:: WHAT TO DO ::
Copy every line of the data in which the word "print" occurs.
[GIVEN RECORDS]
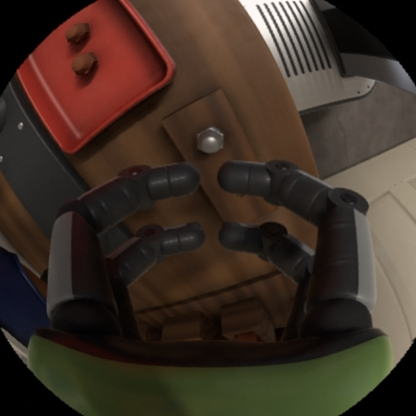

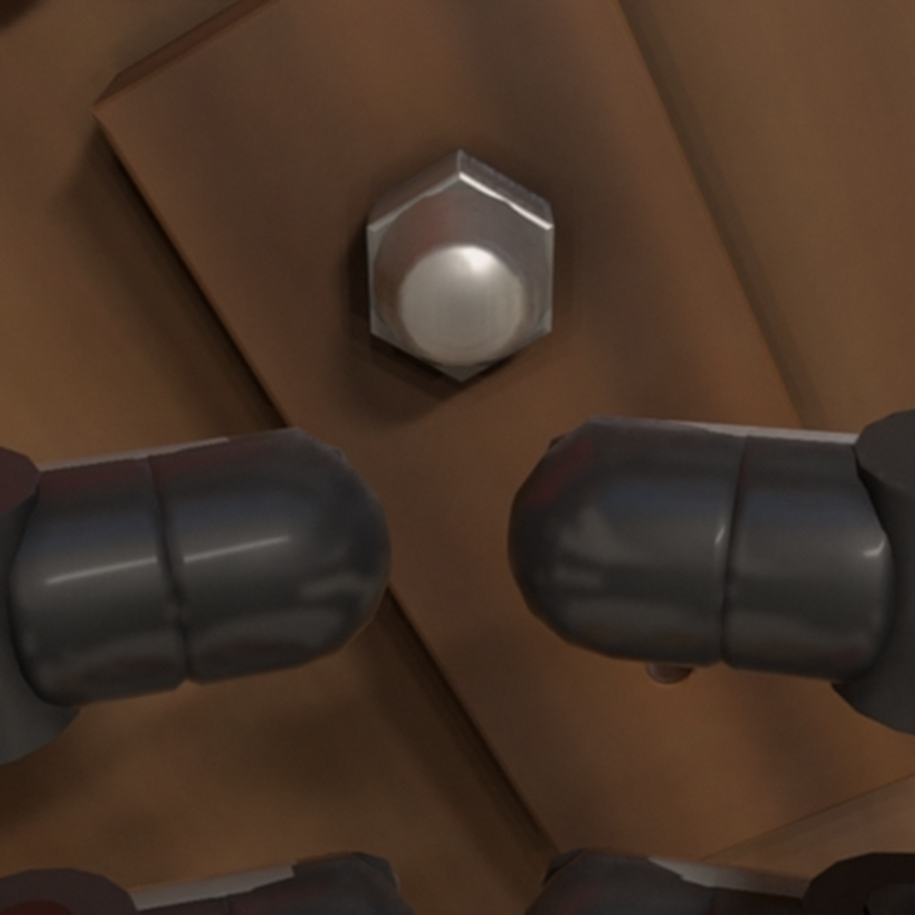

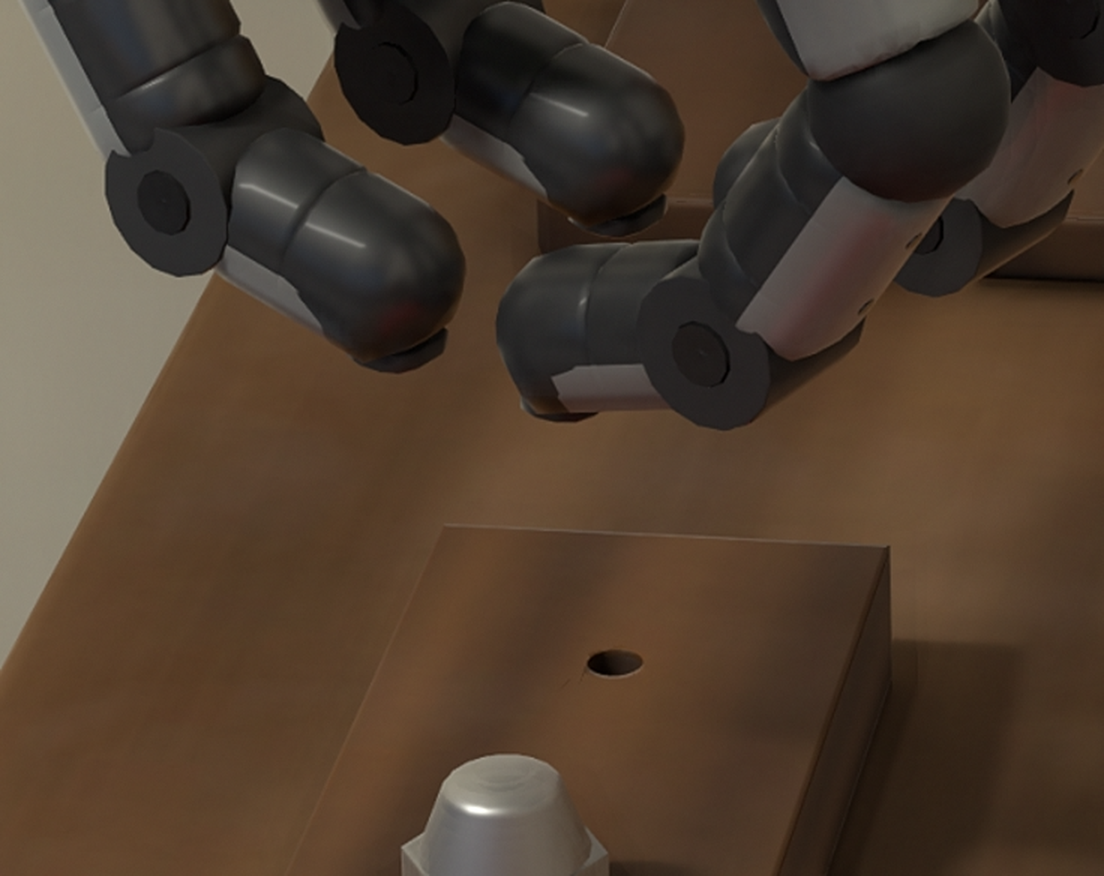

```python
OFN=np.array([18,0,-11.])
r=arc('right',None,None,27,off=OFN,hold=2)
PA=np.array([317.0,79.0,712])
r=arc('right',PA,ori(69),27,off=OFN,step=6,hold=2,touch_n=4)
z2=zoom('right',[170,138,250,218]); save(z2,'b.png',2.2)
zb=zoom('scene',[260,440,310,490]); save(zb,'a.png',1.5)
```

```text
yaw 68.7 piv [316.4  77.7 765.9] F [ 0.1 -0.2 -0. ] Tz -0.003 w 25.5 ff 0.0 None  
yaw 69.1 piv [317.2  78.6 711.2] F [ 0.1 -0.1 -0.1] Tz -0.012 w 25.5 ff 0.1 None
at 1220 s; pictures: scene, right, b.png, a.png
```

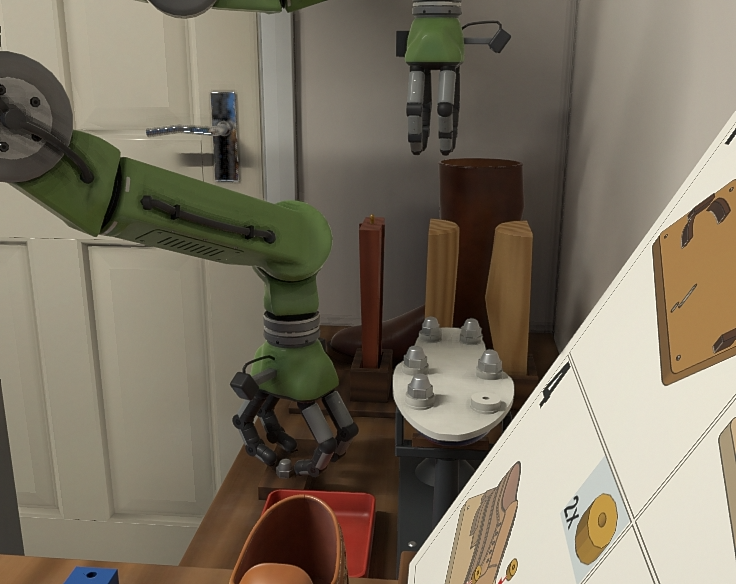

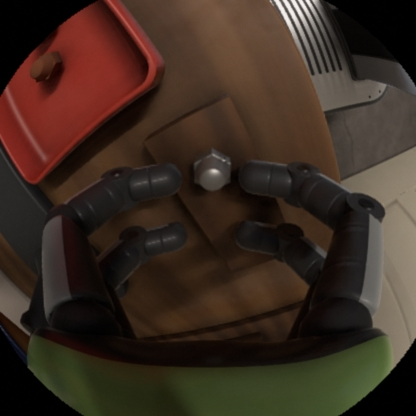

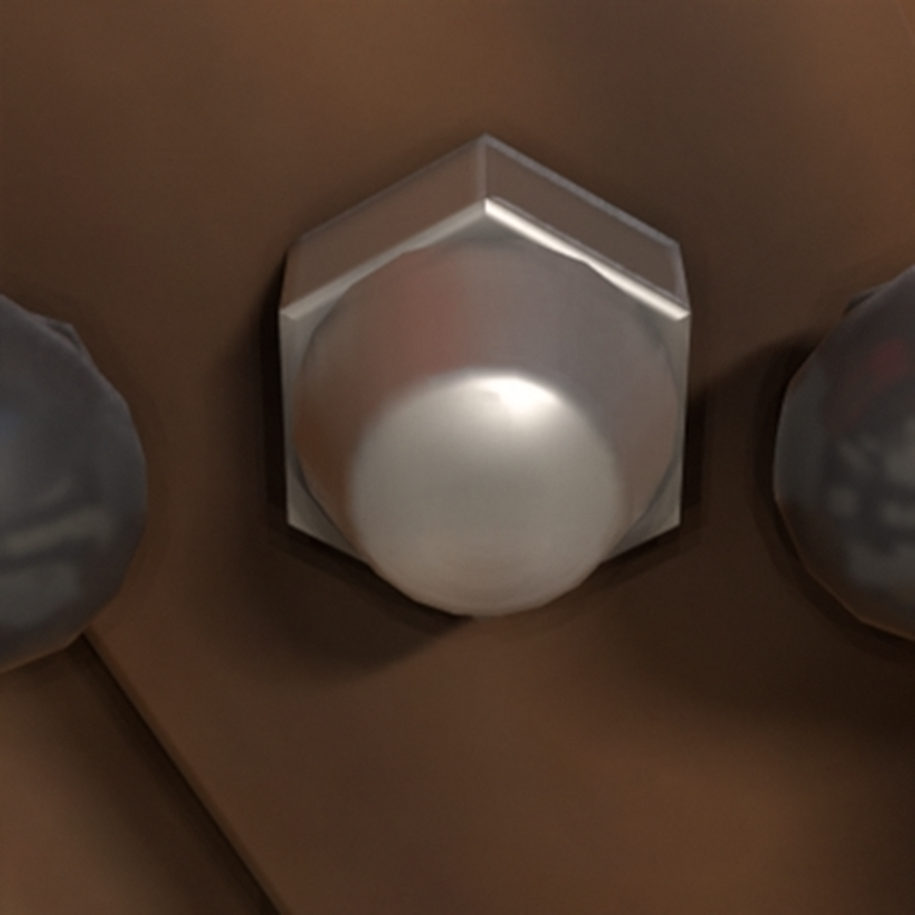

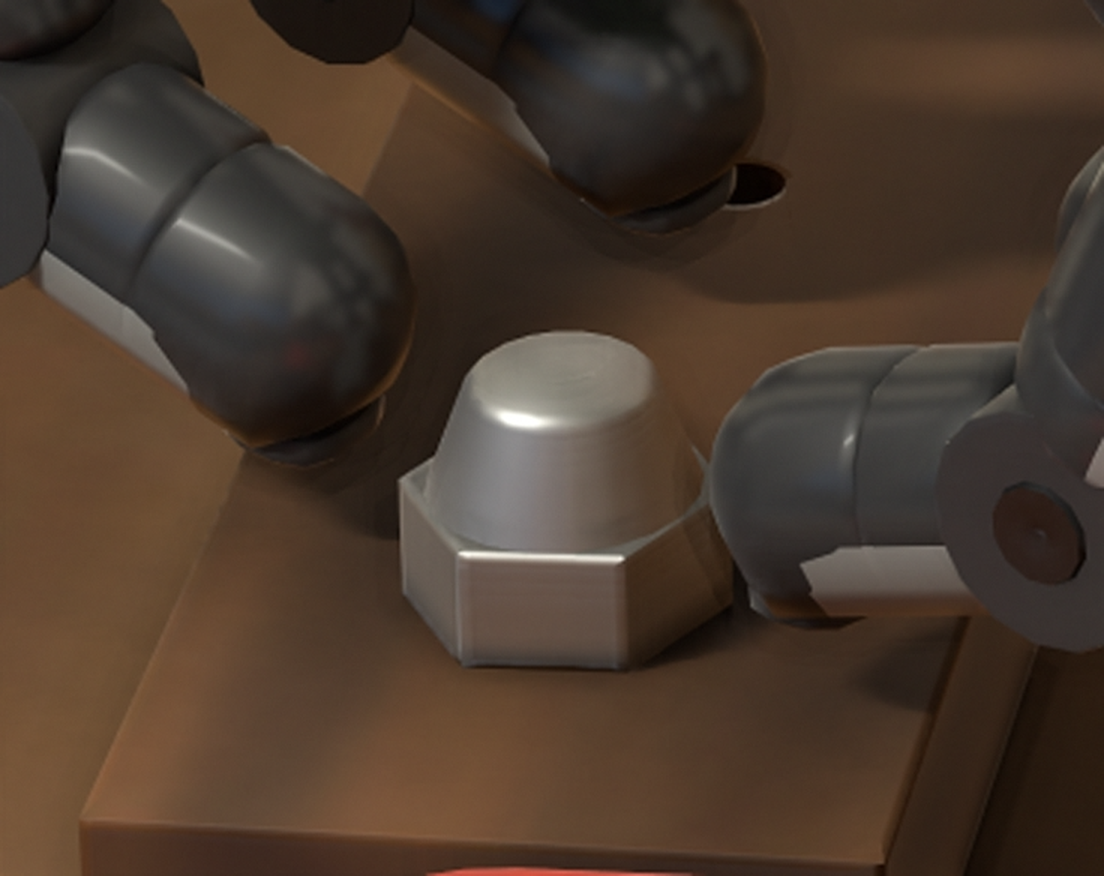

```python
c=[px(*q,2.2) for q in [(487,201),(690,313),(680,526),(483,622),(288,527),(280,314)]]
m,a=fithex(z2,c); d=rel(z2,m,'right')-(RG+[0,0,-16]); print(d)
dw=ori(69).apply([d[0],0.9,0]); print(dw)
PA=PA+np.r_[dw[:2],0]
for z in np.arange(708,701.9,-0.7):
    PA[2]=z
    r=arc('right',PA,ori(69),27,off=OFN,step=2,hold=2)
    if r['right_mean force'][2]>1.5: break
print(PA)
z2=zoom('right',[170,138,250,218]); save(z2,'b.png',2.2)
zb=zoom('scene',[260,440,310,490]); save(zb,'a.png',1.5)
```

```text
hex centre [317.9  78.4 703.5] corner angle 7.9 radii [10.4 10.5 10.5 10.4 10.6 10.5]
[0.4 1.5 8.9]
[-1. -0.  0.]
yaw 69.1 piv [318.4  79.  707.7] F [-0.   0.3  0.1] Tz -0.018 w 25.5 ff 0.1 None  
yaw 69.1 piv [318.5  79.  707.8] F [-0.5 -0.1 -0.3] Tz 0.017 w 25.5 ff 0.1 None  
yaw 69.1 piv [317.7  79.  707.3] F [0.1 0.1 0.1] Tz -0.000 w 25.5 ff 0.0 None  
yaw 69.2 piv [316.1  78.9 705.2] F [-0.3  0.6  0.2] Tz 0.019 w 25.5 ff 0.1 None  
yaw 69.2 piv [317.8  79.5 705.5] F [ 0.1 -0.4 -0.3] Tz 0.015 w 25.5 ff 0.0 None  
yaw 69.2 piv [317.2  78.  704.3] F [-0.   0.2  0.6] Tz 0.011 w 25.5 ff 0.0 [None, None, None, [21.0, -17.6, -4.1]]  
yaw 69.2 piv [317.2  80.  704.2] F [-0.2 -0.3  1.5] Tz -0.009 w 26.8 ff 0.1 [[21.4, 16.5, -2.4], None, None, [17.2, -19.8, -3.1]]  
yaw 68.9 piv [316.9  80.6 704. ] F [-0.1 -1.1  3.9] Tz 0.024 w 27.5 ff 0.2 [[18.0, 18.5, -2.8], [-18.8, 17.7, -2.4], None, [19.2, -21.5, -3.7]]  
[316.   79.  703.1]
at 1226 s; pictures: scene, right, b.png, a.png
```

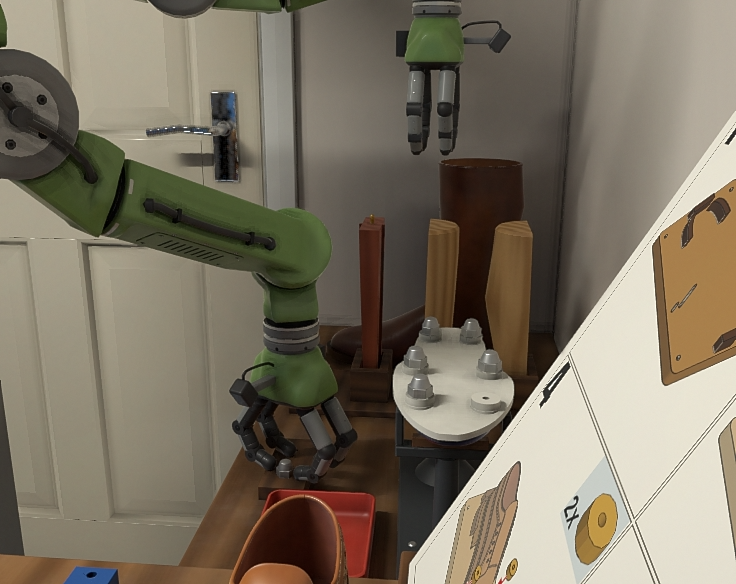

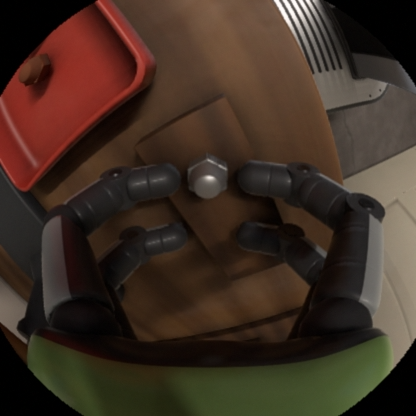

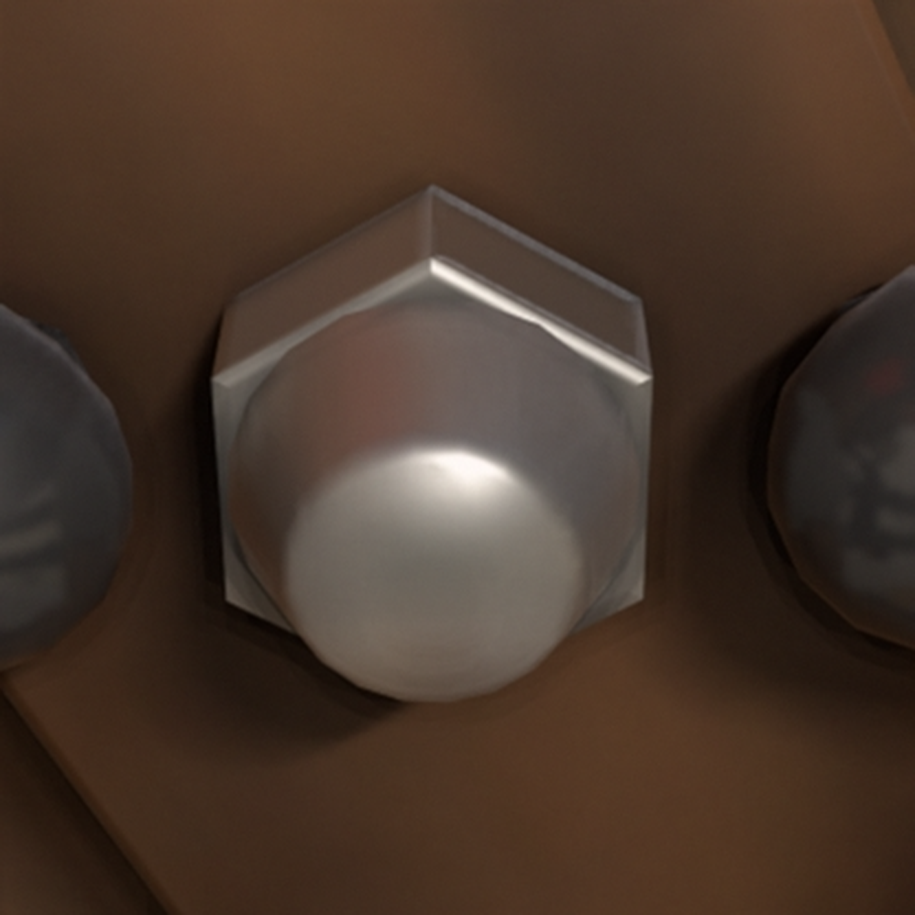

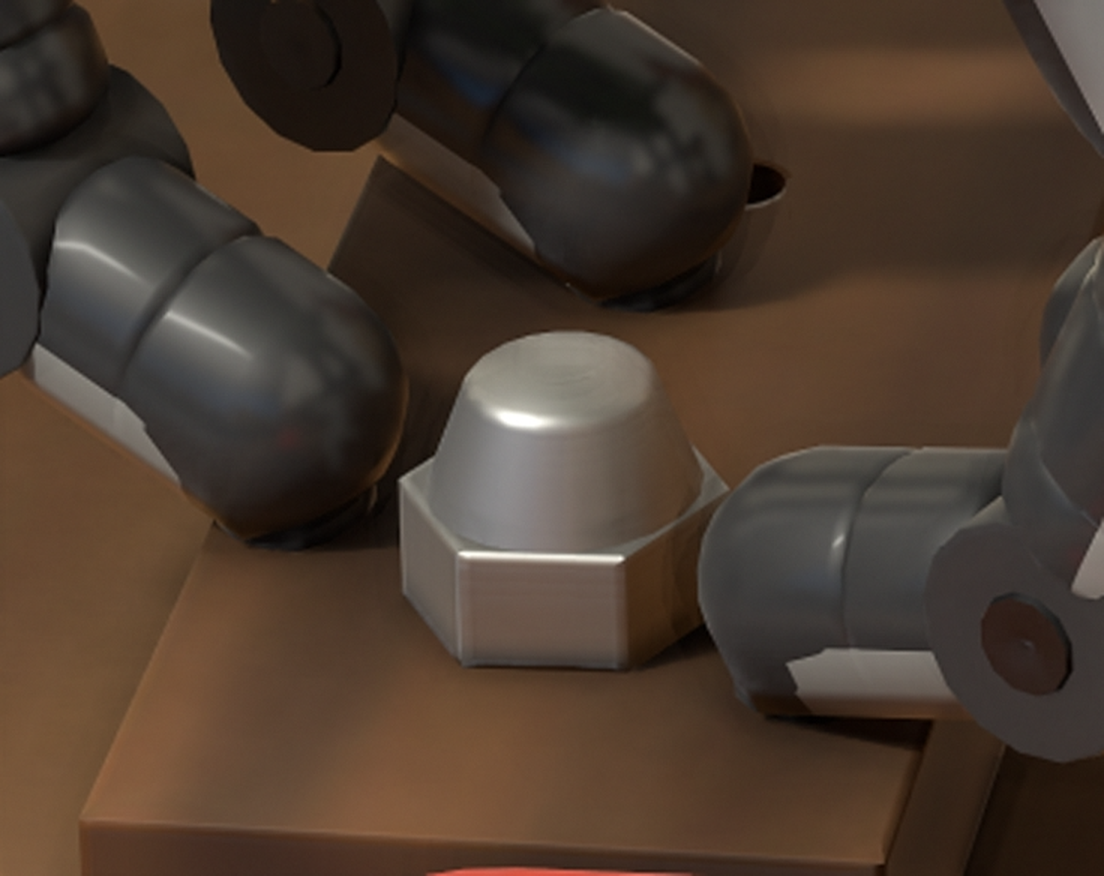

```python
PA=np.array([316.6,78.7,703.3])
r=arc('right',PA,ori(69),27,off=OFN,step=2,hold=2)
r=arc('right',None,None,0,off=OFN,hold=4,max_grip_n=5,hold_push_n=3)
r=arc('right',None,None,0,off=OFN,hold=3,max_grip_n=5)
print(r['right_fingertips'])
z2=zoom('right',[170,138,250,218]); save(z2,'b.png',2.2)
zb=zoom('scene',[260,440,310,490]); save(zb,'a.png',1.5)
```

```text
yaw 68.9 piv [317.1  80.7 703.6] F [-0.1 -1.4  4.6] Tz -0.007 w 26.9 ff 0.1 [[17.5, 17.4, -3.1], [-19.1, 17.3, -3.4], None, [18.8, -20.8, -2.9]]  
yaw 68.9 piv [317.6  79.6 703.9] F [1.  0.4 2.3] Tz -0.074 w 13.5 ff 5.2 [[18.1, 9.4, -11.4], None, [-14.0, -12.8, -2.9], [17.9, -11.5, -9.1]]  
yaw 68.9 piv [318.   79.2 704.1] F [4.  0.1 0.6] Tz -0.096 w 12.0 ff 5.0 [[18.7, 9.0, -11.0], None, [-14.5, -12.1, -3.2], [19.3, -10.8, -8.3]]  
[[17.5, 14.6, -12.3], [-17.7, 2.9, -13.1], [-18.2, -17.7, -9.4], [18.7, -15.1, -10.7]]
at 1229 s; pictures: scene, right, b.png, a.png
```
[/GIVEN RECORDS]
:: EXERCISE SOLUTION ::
m,a=fithex(z2,c); d=rel(z2,m,'right')-(RG+[0,0,-16]); print(d)
dw=ori(69).apply([d[0],0.9,0]); print(dw)
print(PA)
print(r['right_fingertips'])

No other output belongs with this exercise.